The Power of the “To Dont” List and Why You Should Keep One

Published

on

I tend to get distracted easily. I have the shiny new object syndrome disease. I tend to take time to understand what made me master a task or a skill and so I tend to make a lot of mistakes.

Which is why I have a tool in my box called the “To Dont” list. It is not my idea or a new one, but I have benefited from it a lot.

It is a list I keep of things I am not going to do.

I have a list of 3 things I want to do each week and 1 thing I want to get done daily.

I have close to 45 items on my To Dont list. Examples – writing a book, learning Mandarin, learning awesome photography skills.

Every startup CEO and entrepreneur needs a To Dont list actually. Why?

1. Limited resources. When you are small you dont have an army of direct reports who can each own an initiative and “run with it”. If you, as the CEO, are not spending time managing projects and helping remove obstacles for people, you are not getting further ahead.

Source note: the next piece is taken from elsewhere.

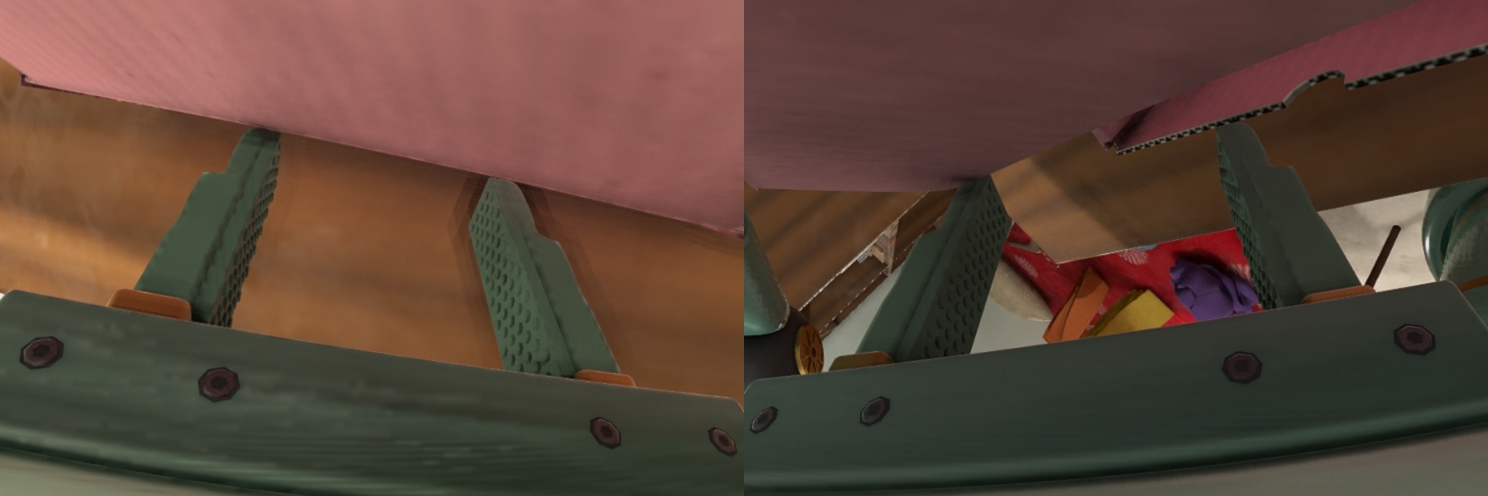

I know a CEO who keeps blaming all the people she hired on her team for “not stepping up” to take responsibility for the top 3 items that the company must achieve. All along while she is working on priorities outside the core priorities she identified for the team.

2. Limited energy. If you are not spending time on your top 3 priorities for the day / week / month / quarter, and dreaming, eating, sleeping, brainstorming and executing those priorities, then your energy and brain power is being consumed by 100 other “shiny” non priorities.

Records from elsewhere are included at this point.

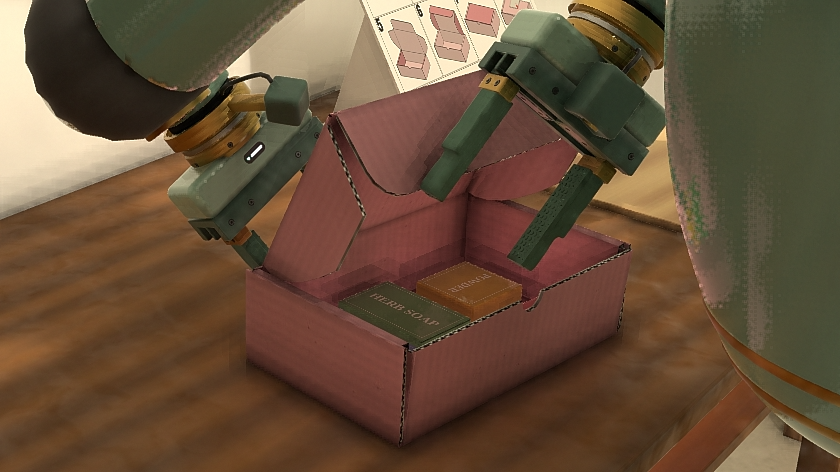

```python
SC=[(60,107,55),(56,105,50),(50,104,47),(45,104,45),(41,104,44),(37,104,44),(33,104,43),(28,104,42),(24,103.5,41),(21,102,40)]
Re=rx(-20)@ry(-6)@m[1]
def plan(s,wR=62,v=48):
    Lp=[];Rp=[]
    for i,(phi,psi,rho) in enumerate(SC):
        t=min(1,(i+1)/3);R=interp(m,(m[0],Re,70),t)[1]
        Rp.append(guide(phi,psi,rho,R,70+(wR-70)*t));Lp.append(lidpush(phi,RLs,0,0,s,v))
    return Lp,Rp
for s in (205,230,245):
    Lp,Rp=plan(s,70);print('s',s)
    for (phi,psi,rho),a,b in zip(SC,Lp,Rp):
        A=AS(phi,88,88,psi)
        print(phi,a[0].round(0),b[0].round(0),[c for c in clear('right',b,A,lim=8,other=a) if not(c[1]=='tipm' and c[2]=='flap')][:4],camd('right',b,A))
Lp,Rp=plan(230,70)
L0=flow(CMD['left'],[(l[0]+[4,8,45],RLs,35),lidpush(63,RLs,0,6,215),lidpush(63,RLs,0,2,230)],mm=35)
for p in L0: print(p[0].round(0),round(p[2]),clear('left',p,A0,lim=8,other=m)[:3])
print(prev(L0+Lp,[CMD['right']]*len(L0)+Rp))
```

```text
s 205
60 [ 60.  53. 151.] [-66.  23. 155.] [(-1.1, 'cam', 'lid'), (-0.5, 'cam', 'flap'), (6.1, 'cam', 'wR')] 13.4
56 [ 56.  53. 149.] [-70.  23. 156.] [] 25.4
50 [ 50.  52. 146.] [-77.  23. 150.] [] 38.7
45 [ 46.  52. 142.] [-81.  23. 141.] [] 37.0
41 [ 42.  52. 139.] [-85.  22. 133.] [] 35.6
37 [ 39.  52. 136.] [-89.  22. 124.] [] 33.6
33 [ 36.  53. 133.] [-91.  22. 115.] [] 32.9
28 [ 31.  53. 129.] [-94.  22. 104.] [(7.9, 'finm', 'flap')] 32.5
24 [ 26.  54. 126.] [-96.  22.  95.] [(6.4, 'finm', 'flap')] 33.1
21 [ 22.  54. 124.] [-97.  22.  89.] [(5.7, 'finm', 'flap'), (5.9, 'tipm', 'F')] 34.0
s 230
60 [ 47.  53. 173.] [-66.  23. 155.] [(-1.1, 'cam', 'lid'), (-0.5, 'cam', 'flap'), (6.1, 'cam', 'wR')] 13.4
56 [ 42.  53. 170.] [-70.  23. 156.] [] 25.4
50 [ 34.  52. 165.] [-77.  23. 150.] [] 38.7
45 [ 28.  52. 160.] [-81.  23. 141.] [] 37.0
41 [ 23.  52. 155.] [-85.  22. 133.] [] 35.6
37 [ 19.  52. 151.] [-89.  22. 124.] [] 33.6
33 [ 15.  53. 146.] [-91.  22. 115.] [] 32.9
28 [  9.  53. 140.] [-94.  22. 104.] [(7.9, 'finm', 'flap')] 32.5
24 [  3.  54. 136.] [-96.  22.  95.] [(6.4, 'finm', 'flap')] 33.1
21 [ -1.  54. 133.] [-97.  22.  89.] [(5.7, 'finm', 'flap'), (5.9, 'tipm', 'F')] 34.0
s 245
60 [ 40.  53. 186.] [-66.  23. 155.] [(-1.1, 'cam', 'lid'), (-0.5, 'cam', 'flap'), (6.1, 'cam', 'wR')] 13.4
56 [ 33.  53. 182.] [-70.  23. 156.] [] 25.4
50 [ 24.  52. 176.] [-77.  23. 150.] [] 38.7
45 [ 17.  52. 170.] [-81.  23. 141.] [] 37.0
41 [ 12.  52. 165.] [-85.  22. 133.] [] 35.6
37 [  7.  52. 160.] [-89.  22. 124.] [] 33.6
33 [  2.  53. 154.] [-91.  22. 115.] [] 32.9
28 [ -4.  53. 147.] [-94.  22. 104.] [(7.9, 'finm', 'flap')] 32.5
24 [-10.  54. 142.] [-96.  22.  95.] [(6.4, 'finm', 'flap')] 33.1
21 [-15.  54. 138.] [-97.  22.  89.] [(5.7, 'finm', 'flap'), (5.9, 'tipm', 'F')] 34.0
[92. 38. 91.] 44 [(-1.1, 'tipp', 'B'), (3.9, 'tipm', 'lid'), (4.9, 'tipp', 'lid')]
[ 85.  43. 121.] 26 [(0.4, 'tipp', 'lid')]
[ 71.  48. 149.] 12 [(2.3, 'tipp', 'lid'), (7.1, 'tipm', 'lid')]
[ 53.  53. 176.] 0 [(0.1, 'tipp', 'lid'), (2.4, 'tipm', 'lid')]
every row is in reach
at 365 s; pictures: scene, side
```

It tends to be the “death by a thousand cuts” problem where 7 to 9 things take up your time, and before you know it, it has been over 4-8 weeks and you have not made any progress towards the top 3 things you need to achieve as a company to get to the next milestone.

3. Limited time. If you work 10 hours a day, god bless you. If you work 15 hours a day, you are fooling yourself into believing that you are “working and productive”. I dont know the exact capacity and stamina that different people have for work, but everyone needs some time to rest their brain, their body and their mind. 

If, for example, you believe you should spend 8 hours on your top 3 priorities and only 2 hours a day on your bottom 7 priorities, I still would question your ability to focus.

The main reason is that it is not time alone that you are spending – you are spending your energy, which is another thing you have in limited supply.

I know that Google has said you have the 20% time where you can work on things that you enjoy doing, outside your core priorities, but you are not Google.

You are a startup, with very limited resources and time.

If you want to work for 12 hours, daily, by all means do so.

Just make sure that your top 3 priorities get the all of your attention – until they are completed.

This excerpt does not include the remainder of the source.